Digital MRV is moving from a technical detail to an integrity question. In September 2026, an expert working group co-managed by the Integrity Council for the Voluntary Carbon Market (ICVCM) and the World Bank released a report arguing that the satellite, sensor and AI tools used to quantify emission reductions should be approved before use, re-approved when their training data changes, and have their calculation procedures disclosed. For buyers of voluntary carbon credits, the signal is clear: the quality debate is shifting from individual projects to the software that measures them.

The Core Carbon Principles Stay, the Guidance Does Not

The report, a 46-page Version 1.0 document dated September 2026 and introduced on the ICVCM website on September 22, is the product of six meetings held between March and July. Its central conclusion is that the ICVCM’s ten Core Carbon Principles, the quality benchmark behind the CCP label, do not need to be rewritten for the digital era. What is needed, the group argues, is additional guidance to apply those principles consistently when measurement is done by machines rather than field teams.

The working group brought together crediting programs, digital MRV providers, development finance institutions, verification bodies and their accreditation organisations, indigenous peoples’ representatives and NGOs. Named participants include Verra, Gold Standard and Climate Action Reserve, along with forest carbon data firm CTrees and ratings agency Sylvera.

One framing in the report deserves attention from both sides of the technology debate. Digital MRV and conventional MRV, it states, are both models of reality with their own uncertainties, and neither is inherently superior. A field team measuring sample plots and extrapolating an entire forest is doing the same kind of estimation a satellite does. The relevant question is not which tool is used, but whether its error margins and accountability are understood.

What 137 Market Participants Are Worried About

The recommendations rest on a survey conducted between December 2025 and January 2026, which drew 137 responses from market participants. On the benefits side, around three quarters cited transparency and more than half pointed to improved accuracy as advantages of digitalisation.

The concerns are concentrated. Data quality topped the list at 58% of respondents, followed by bias in algorithms or models at 39% and the lack of visibility into the tools themselves at 38%. Those three numbers map directly onto the report’s 16 recommendations, which span definitions, cybersecurity and conflicts of interest, disclosure, verification and data quality, and the rights of indigenous peoples and local communities.

Approval, Re-Approval and Disclosure: The Operational Core

The heart of the report is a proposal to bring tools, which today sit outside the rules, into the scope of approval, disclosure and verification. Crediting programs would approve a digital tool before it is used in credit issuance, against published criteria covering technical accuracy, eligible geographies and project types, and an explicit statement of what the tool can and cannot do.

Approval would not be one-off. The report lists at least four triggers for re-approval: major changes to the tool, changes to training data or settings, use outside the approved scope, and the simple passage of time. Methodology approval would also change. If a methodology uses a tool to calculate credit volumes, that tool becomes part of the assessment, including its treatment of uncertainty and bias and, where possible, evidence checked against field measurements rather than the vendor’s internal testing alone.
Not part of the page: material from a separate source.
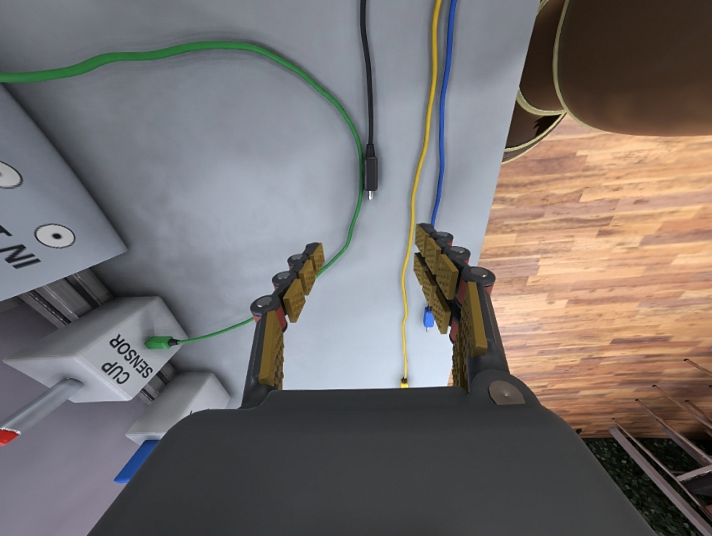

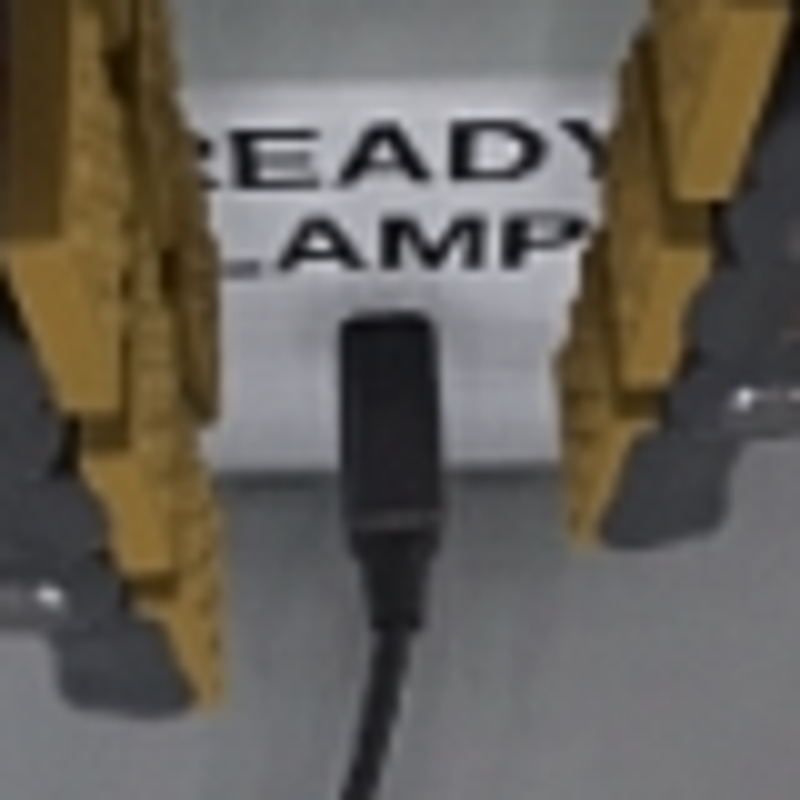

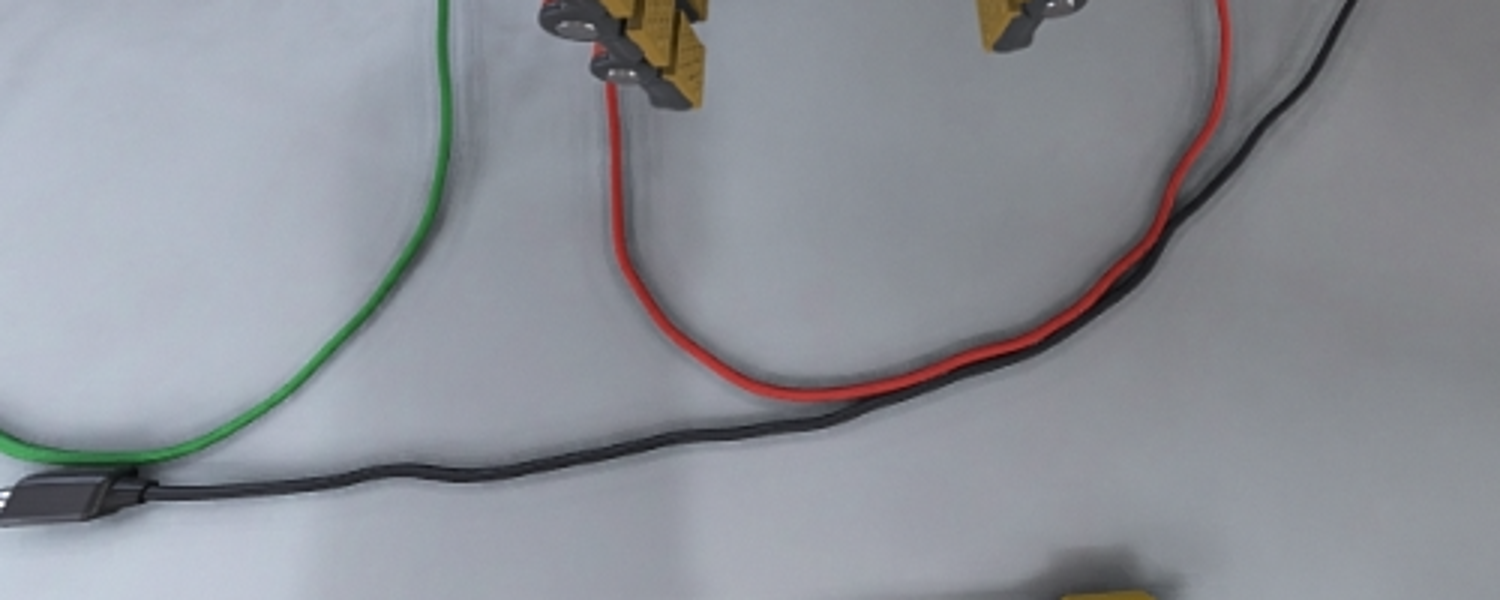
On disclosure, programs would publish a tool’s calculation procedures, training data characteristics, inputs, assumptions and conditions of use. Where trade secrets or privacy law block full publication, the report demands a separate mechanism providing an equivalent level of assurance, itself documented and subject to third-party review. It also asks the ICVCM to build minimum templates that separate detailed disclosure for verifiers from a summary for the general public.

Verification bodies face their own upgrade. They would need to demonstrate the capacity to audit tools, including tracing data provenance and inspecting algorithms. Where a tool cannot quantify its own uncertainty, credits would be discounted conservatively. And programs would decide in advance what happens when a tool is manipulated or malfunctions: suspension of issuance, quarantine of affected credits while investigations run, and predefined treatment of credits already issued or used.

Why One Model Error Is Now a Systemic Risk

The rationale for all this is propagation. A single satellite model or AI system can serve many projects across different countries and crediting programs, so one error lands on many credits at once. Shared methodologies and default values have always carried that risk, the report notes, but those are public documents anyone can read and challenge. Proprietary tools are not, and the technology companies that build them currently sit outside the accountability framework.

Nothing Changes Yet: Three Markers to Watch

The report is explicit about its own limits. It is a summary of the working group’s opinions, not the position of the ICVCM, and it did not go through a formal consensus process. Credit assessment and issuance are unchanged as of today. The ICVCM says it will treat the report as input for reviewing its Assessment Framework and would run a separate consultation before any change.

Three markers from here. First, whether the ICVCM puts a draft revision of the Assessment Framework out for public comment. Second, whether programs such as Verra and Gold Standard begin publishing their tool approval criteria and management mechanisms on their own. Third, how the market defines the equivalent level of guarantee demanded for proprietary tools: that definition will decide whether disclosure becomes a real obligation or a comfortable loophole.